Mas eles não se rendem, repetindo as mesmas bobagens do século 19, que só serviram para embalar a demência das Comunas de Paris em 1871, os espartaquistas de Rosa Luxemburgo em 1918, os filhinhos de papai vagabundos de 1968 na Europa, e toda a gama de Hugos Chávezes que brotou do esgoto nas últimas décadas. É de chorar.

Lulistas de todos os tipos urram que a fixação do teto de gastos vai punir os mais pobres, deixando à mingua a Saúde e a Educação. Logo eles, que não abriram a boca quando Dilmintira tirou 30% do orçamento da Saúde e destruiu o Fies. Pelamor.
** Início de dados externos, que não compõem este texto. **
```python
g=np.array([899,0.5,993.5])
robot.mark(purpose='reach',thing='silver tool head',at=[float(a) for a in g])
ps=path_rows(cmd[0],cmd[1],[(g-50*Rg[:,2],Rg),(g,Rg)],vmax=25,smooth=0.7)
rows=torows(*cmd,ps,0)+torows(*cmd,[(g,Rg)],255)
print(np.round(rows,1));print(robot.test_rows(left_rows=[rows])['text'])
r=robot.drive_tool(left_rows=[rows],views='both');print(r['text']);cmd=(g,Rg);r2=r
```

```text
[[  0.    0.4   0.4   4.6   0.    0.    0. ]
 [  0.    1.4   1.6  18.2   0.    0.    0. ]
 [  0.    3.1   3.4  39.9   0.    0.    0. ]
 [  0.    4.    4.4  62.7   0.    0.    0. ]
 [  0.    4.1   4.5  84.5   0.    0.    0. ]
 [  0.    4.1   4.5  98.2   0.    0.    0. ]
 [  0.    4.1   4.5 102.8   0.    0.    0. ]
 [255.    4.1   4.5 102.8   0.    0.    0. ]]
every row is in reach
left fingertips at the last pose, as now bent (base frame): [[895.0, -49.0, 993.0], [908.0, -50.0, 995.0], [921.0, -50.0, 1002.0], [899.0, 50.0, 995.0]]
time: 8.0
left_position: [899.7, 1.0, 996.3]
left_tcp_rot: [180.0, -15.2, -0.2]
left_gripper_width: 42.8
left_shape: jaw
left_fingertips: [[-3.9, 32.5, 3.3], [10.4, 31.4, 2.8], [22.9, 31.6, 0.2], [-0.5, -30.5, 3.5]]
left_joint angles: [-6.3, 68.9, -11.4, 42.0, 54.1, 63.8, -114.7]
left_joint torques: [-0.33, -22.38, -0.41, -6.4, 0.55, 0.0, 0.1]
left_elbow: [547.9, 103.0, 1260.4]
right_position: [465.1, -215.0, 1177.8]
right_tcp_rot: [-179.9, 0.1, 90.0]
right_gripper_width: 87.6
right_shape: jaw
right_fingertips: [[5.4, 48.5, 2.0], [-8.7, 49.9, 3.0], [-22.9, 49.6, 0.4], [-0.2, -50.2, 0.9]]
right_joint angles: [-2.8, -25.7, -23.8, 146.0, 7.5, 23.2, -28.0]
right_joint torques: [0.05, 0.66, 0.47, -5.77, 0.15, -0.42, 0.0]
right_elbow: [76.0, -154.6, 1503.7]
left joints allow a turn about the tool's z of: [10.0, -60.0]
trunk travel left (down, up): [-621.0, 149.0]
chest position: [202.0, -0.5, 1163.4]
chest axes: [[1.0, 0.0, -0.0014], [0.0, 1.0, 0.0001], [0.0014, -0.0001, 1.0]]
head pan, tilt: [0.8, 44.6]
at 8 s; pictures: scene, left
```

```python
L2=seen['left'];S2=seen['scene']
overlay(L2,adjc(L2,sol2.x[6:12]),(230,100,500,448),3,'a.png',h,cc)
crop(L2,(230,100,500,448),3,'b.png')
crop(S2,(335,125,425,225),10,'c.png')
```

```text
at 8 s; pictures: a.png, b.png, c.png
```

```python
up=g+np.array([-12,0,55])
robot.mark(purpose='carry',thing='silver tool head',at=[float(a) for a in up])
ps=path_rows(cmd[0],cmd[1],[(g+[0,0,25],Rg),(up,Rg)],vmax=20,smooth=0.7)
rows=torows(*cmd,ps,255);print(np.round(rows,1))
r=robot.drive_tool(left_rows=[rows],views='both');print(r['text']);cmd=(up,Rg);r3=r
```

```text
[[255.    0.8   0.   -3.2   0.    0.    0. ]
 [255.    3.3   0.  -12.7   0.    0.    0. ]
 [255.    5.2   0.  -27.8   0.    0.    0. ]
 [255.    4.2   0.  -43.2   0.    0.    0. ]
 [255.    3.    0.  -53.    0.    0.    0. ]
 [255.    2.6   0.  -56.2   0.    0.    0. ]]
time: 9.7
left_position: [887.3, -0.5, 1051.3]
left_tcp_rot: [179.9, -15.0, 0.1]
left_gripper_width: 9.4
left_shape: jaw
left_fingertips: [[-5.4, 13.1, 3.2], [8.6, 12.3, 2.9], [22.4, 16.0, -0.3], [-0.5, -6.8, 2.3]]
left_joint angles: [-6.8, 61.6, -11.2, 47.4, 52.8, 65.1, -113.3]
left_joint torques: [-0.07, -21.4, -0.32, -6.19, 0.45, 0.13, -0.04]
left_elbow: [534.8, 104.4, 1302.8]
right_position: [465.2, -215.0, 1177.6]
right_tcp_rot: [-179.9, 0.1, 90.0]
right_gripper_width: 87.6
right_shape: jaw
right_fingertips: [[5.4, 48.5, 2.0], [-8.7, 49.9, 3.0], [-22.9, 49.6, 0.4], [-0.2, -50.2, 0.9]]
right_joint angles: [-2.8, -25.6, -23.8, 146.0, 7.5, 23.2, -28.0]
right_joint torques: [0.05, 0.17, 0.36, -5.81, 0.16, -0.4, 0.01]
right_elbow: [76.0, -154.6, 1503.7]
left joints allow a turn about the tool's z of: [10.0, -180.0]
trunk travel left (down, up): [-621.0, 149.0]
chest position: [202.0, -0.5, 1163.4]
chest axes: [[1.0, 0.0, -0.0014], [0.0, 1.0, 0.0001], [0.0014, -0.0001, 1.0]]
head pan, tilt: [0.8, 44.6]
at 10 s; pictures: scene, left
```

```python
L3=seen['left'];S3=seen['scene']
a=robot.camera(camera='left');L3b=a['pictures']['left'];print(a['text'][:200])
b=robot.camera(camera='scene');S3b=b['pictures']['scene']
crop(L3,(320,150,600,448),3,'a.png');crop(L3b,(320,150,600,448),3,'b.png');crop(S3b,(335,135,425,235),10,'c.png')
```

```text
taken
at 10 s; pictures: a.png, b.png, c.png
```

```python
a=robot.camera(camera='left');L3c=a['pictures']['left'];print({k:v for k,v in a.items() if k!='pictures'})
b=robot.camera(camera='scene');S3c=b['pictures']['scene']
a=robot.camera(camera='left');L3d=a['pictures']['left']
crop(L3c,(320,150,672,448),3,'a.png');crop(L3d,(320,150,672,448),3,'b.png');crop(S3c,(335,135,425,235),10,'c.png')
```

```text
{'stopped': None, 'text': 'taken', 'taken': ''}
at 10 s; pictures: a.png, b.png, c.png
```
E não, o teto não atinge Saúde ou Educação, e assusta justamente os mais ricos; não é à toa que desembargadores, procuradores e outras excelências sintam falta de ar à simples menção da PEC 241. Mas não há outra maneira, é preciso, é essencial gastar menos. O dinheiro ACABOU, embora nem desenhando essa gente entenda. Melhor, fingem não entender; como Marina Silva que, em 2014, em campanha presidencial, defendia até Banco Central independente. Como lulista na reserva, louca pra jogar, Marina sabota hoje um plano que achava essencial. Pois é.

A genial Dora Kramer definiu muito bem o delírio dessa gente que não só não produz nada, como impede que outros produzam: “Petistas e chamados esquerdistas voltaram ao discurso segundo o qual há economia de direita e de esquerda, como se o capital não fosse como é: obediente às leis do mercado”. E as leis de mercado, minha cara Dora, são tão imutáveis quanto as da Física, não importando quanto os lulistas tentem fazer a água subir o rio.

Com tudo isso ocorrendo, o que dizer de Lula, em sua insanidade estudada, alegando ser “perseguido” por ter tirado o Brasil do século XVIII? Taspariu. Como se antes desse sujeito fôssemos apenas uma imensa fazenda. Cínico. Não éramos mais, e por pouco não voltamos a ser, (des)graças a ele e sua mamulenga.

 E quem não tem teto de gastos, como a Venezuela? O resultado todo mundo conhece. Sabe-se perfeitamente que os sofridos venezuelanos, enquanto rezam pela queda imediata do bandido Nicolás Maduro, fogem (imagem acima) aos milhares para o Brasil: http://g1.globo.com/jornal-nacional/noticia/2016/08/milhares-de-venezuelanos-fogem-da-crise-e-cruzam-fronteira-para-o-brasil.html . Exatamente como bolivianos, angolanos e outros “sem-teto”; seja fiscal, metafórico ou literal.